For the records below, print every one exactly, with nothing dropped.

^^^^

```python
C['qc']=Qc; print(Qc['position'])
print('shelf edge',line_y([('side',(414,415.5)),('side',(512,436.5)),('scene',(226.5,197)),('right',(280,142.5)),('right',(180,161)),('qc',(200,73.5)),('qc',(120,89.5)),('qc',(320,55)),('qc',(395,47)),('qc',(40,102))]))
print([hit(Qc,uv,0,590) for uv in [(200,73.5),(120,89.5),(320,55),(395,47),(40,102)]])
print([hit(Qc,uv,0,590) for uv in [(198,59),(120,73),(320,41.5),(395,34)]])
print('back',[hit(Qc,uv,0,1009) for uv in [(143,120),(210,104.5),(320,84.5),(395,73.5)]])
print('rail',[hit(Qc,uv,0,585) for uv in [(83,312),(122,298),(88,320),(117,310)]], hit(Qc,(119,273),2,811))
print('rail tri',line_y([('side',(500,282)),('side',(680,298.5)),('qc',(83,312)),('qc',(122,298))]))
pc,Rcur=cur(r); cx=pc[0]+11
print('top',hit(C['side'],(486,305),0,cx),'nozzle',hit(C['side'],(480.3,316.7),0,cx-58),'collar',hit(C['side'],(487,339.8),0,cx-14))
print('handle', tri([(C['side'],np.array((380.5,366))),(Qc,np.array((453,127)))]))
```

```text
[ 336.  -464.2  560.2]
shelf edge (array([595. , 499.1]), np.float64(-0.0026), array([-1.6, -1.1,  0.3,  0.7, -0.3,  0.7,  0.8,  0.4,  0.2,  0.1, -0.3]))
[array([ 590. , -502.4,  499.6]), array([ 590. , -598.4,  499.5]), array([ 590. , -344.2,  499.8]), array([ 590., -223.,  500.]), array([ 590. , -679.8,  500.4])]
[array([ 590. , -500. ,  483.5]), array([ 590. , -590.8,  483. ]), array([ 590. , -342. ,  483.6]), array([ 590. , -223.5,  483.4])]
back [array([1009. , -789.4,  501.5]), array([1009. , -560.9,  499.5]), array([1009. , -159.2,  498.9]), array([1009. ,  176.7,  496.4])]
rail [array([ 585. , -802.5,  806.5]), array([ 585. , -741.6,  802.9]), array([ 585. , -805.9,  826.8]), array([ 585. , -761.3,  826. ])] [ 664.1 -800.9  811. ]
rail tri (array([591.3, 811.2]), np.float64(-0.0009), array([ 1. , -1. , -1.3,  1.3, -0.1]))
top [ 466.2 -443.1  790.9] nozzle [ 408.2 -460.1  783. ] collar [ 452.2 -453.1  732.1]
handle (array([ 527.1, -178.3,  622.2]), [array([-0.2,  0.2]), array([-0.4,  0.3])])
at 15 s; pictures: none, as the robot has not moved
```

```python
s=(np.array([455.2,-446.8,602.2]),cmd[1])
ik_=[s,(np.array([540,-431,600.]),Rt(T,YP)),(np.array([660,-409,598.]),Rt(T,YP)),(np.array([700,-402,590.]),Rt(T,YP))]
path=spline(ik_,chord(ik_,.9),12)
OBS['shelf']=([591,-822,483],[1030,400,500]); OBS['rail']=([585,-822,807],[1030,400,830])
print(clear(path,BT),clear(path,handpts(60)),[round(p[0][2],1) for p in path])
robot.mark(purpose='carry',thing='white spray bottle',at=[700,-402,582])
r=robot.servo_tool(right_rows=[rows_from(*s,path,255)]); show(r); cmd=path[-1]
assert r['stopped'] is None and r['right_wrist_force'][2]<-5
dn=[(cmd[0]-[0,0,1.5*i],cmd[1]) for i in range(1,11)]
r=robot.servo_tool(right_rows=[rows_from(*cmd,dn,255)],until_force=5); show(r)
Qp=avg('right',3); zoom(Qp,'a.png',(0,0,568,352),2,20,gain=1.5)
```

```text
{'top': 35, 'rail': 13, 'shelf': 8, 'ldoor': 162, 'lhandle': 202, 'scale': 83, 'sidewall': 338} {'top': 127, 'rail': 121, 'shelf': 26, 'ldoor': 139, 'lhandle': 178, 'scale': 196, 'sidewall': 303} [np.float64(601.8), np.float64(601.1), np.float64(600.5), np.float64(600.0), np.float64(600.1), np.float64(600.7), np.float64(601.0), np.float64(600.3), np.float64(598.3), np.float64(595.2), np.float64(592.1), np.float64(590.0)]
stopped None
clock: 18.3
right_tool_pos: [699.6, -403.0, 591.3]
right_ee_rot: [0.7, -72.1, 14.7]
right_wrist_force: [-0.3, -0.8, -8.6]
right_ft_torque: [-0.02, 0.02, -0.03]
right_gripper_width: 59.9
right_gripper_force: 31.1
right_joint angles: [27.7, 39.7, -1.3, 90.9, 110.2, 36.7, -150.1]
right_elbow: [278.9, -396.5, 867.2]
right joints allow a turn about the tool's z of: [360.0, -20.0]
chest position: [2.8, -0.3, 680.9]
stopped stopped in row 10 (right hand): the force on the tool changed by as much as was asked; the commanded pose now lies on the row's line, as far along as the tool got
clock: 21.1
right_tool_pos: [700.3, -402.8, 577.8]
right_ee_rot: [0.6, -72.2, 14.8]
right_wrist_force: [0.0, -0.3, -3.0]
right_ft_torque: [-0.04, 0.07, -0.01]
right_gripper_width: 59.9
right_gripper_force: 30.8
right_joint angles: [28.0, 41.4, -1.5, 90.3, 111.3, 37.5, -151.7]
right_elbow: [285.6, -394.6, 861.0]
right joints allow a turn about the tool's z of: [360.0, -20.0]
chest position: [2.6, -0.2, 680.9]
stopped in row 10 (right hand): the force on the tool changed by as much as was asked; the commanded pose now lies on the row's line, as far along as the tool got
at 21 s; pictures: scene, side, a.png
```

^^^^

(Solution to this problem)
```python
C['qc']=Qc; print(Qc['position'])
print('shelf edge',line_y([('side',(414,415.5)),('side',(512,436.5)),('scene',(226.5,197)),('right',(280,142.5)),('right',(180,161)),('qc',(200,73.5)),('qc',(120,89.5)),('qc',(320,55)),('qc',(395,47)),('qc',(40,102))]))
print([hit(Qc,uv,0,590) for uv in [(200,73.5),(120,89.5),(320,55),(395,47),(40,102)]])
print([hit(Qc,uv,0,590) for uv in [(198,59),(120,73),(320,41.5),(395,34)]])
print('back',[hit(Qc,uv,0,1009) for uv in [(143,120),(210,104.5),(320,84.5),(395,73.5)]])
print('rail',[hit(Qc,uv,0,585) for uv in [(83,312),(122,298),(88,320),(117,310)]], hit(Qc,(119,273),2,811))
print('rail tri',line_y([('side',(500,282)),('side',(680,298.5)),('qc',(83,312)),('qc',(122,298))]))
pc,Rcur=cur(r); cx=pc[0]+11
print('top',hit(C['side'],(486,305),0,cx),'nozzle',hit(C['side'],(480.3,316.7),0,cx-58),'collar',hit(C['side'],(487,339.8),0,cx-14))
print('handle', tri([(C['side'],np.array((380.5,366))),(Qc,np.array((453,127)))]))
```

```text
[ 336.  -464.2  560.2]
shelf edge (array([595. , 499.1]), np.float64(-0.0026), array([-1.6, -1.1,  0.3,  0.7, -0.3,  0.7,  0.8,  0.4,  0.2,  0.1, -0.3]))
[array([ 590. , -502.4,  499.6]), array([ 590. , -598.4,  499.5]), array([ 590. , -344.2,  499.8]), array([ 590., -223.,  500.]), array([ 590. , -679.8,  500.4])]
[array([ 590. , -500. ,  483.5]), array([ 590. , -590.8,  483. ]), array([ 590. , -342. ,  483.6]), array([ 590. , -223.5,  483.4])]
back [array([1009. , -789.4,  501.5]), array([1009. , -560.9,  499.5]), array([1009. , -159.2,  498.9]), array([1009. ,  176.7,  496.4])]
rail [array([ 585. , -802.5,  806.5]), array([ 585. , -741.6,  802.9]), array([ 585. , -805.9,  826.8]), array([ 585. , -761.3,  826. ])] [ 664.1 -800.9  811. ]
rail tri (array([591.3, 811.2]), np.float64(-0.0009), array([ 1. , -1. , -1.3,  1.3, -0.1]))
top [ 466.2 -443.1  790.9] nozzle [ 408.2 -460.1  783. ] collar [ 452.2 -453.1  732.1]
handle (array([ 527.1, -178.3,  622.2]), [array([-0.2,  0.2]), array([-0.4,  0.3])])
at 15 s; pictures: none, as the robot has not moved
```

```python
s=(np.array([455.2,-446.8,602.2]),cmd[1])
ik_=[s,(np.array([540,-431,600.]),Rt(T,YP)),(np.array([660,-409,598.]),Rt(T,YP)),(np.array([700,-402,590.]),Rt(T,YP))]
path=spline(ik_,chord(ik_,.9),12)
OBS['shelf']=([591,-822,483],[1030,400,500]); OBS['rail']=([585,-822,807],[1030,400,830])
print(clear(path,BT),clear(path,handpts(60)),[round(p[0][2],1) for p in path])
robot.mark(purpose='carry',thing='white spray bottle',at=[700,-402,582])
r=robot.servo_tool(right_rows=[rows_from(*s,path,255)]); show(r); cmd=path[-1]
assert r['stopped'] is None and r['right_wrist_force'][2]<-5
dn=[(cmd[0]-[0,0,1.5*i],cmd[1]) for i in range(1,11)]
r=robot.servo_tool(right_rows=[rows_from(*cmd,dn,255)],until_force=5); show(r)
Qp=avg('right',3); zoom(Qp,'a.png',(0,0,568,352),2,20,gain=1.5)
```

```text
{'top': 35, 'rail': 13, 'shelf': 8, 'ldoor': 162, 'lhandle': 202, 'scale': 83, 'sidewall': 338} {'top': 127, 'rail': 121, 'shelf': 26, 'ldoor': 139, 'lhandle': 178, 'scale': 196, 'sidewall': 303} [np.float64(601.8), np.float64(601.1), np.float64(600.5), np.float64(600.0), np.float64(600.1), np.float64(600.7), np.float64(601.0), np.float64(600.3), np.float64(598.3), np.float64(595.2), np.float64(592.1), np.float64(590.0)]
stopped None
clock: 18.3
right_tool_pos: [699.6, -403.0, 591.3]
right_ee_rot: [0.7, -72.1, 14.7]
right_wrist_force: [-0.3, -0.8, -8.6]
right_ft_torque: [-0.02, 0.02, -0.03]
right_gripper_width: 59.9
right_gripper_force: 31.1
right_joint angles: [27.7, 39.7, -1.3, 90.9, 110.2, 36.7, -150.1]
right_elbow: [278.9, -396.5, 867.2]
right joints allow a turn about the tool's z of: [360.0, -20.0]
chest position: [2.8, -0.3, 680.9]
stopped stopped in row 10 (right hand): the force on the tool changed by as much as was asked; the commanded pose now lies on the row's line, as far along as the tool got
clock: 21.1
right_tool_pos: [700.3, -402.8, 577.8]
right_ee_rot: [0.6, -72.2, 14.8]
right_wrist_force: [0.0, -0.3, -3.0]
right_ft_torque: [-0.04, 0.07, -0.01]
right_gripper_width: 59.9
right_gripper_force: 30.8
right_joint angles: [28.0, 41.4, -1.5, 90.3, 111.3, 37.5, -151.7]
right_elbow: [285.6, -394.6, 861.0]
right joints allow a turn about the tool's z of: [360.0, -20.0]
chest position: [2.6, -0.2, 680.9]
stopped in row 10 (right hand): the force on the tool changed by as much as was asked; the commanded pose now lies on the row's line, as far along as the tool got
at 21 s; pictures: scene, side, a.png
```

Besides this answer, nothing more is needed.